In the described Alzheimer's disease animal model assay, the effect of the bacterial strain Pseudomonas fluorescens was tested. Upon induction of Aβ accumulation by increasing temperature to 25° C., nematodes were exposed to Pseudomonas fluorescens bacteria, curcumin or CBD, or a combination of the bacteria and the active agent. The number of paralyzed nematodes was determined 96 h after induction of Aβ accumulation.

Pseudomonas fluorescens bacteria as well as curcumin and CBD individually showed a reduction in paralytic nematodes.
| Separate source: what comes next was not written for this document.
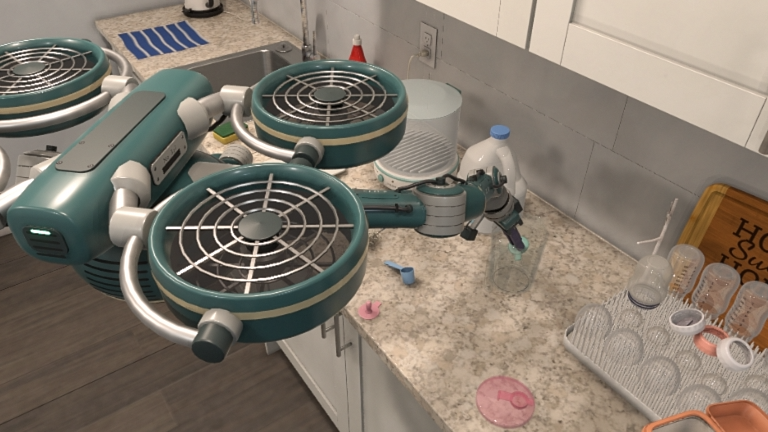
A strong synergistic increase in effect was observed with the combination of Pseudomonas fluorescens and curcumin or CBD (see FIGS. 7 and 8).
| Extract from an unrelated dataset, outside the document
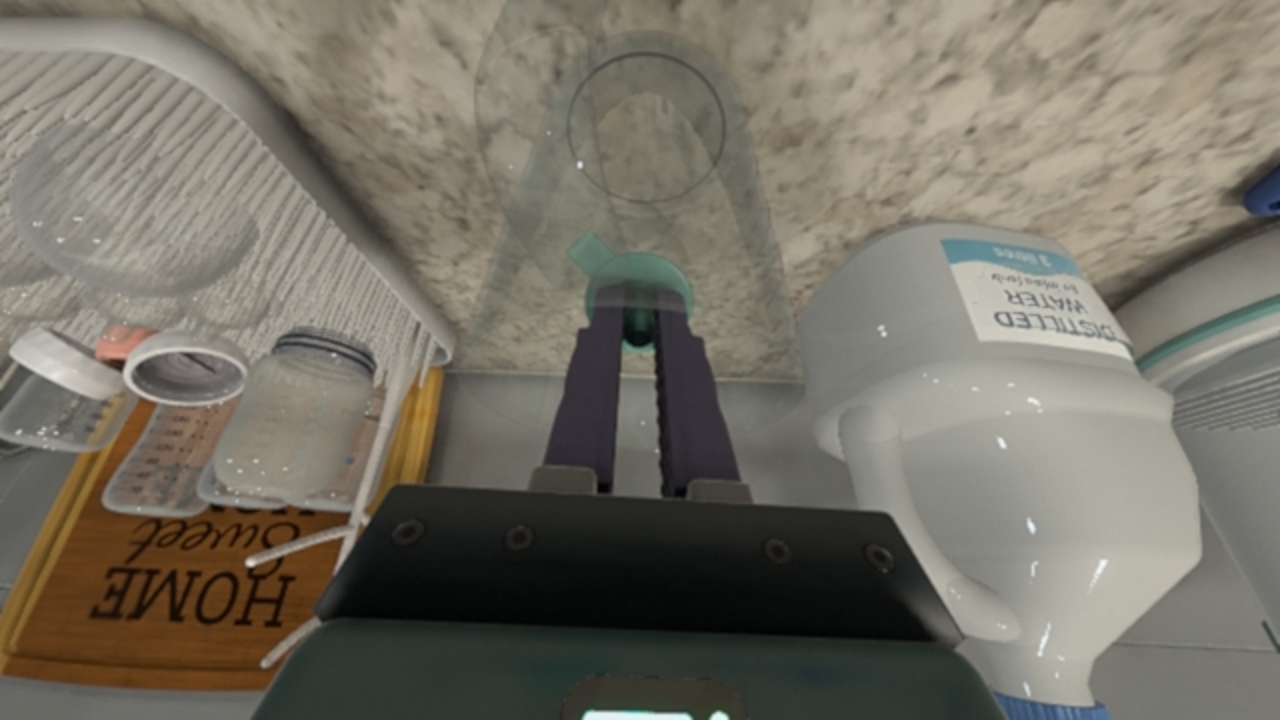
The probiotic bacterial strain Pseudomonas fluorescens thus had a therapeutic effect against amyloidoses such as Alzheimer's disease, which could be synergistically increased when combined with active agents such as curcumin and CBD.

Claims

1. Use of a probiotic bacterium for the manufacture of a medicament for the treatment or prevention of amyloidosis.

2. Use in accordance with claim 1, wherein the probiotic bacterium is administered in combination with an active agent that is therapeutically effective in the treatment or prevention of amyloidosis.

3. Use in accordance with claim 2, wherein the active agent is selected from the group consisting of cannabinoids, curcuminoids, and mixtures thereof.

4. Use in accordance with claim 3, wherein the cannabinoid is a mixture containing cannabidiol and/or THCA.

5. Use in accordance with claim 3, wherein the cannabinoid is cannabidiol.

6. Use in accordance with claim 3, wherein the cannabinoid is THCA.

7. Use in accordance with any of claims 3 to 6, wherein the curcuminoid is a mixture containing curcumin.

8. Use in accordance with any of claims 3 to 6, wherein the curcuminoid is curcumin.

9. Use in accordance with any of claims 1 to 8, wherein the probiotic bacterium is selected from the group consisting of bacteria of the genus Lactobacillus, bacteria of the genus Streptococcus, bacteria of the genus Bifidobacterium, bacteria of the genus Enterococcus, and bacteria of the genus Pseudomonas.

10. Use in accordance with any of claims 1 to 8, wherein the probiotic bacterium is a lactic acid bacterium.

11. Use in accordance with any of claims 1 to 8, wherein the probiotic bacterium is selected from the group consisting of Enterococcus faecium, Bifidobacterium longum, Streptococcus thermophilus, Lactobacillus acidophilus, Lactobacillus plantarum, Lactobacillus rhamnosus, Bifidobacterium breve, and Pseudomonas fluorescens.

12. Use in accordance with any of claims 1 to 8, wherein the probiotic bacterium is Lactobacillus rhamnosus or Lactobacillus plantarum.

13. Use in accordance with any of claims 1 to 12, wherein the probiotic bacterium and optionally the further active agent are contained in a pharmaceutical composition.

14. Use in accordance with claim 13, wherein the pharmaceutical composition contains, in addition to the probiotic bacterium and optionally the further active agent, only water.

15. Use in accordance with any of claims 1 to 14, wherein the amyloidosis is Alzheimer's disease.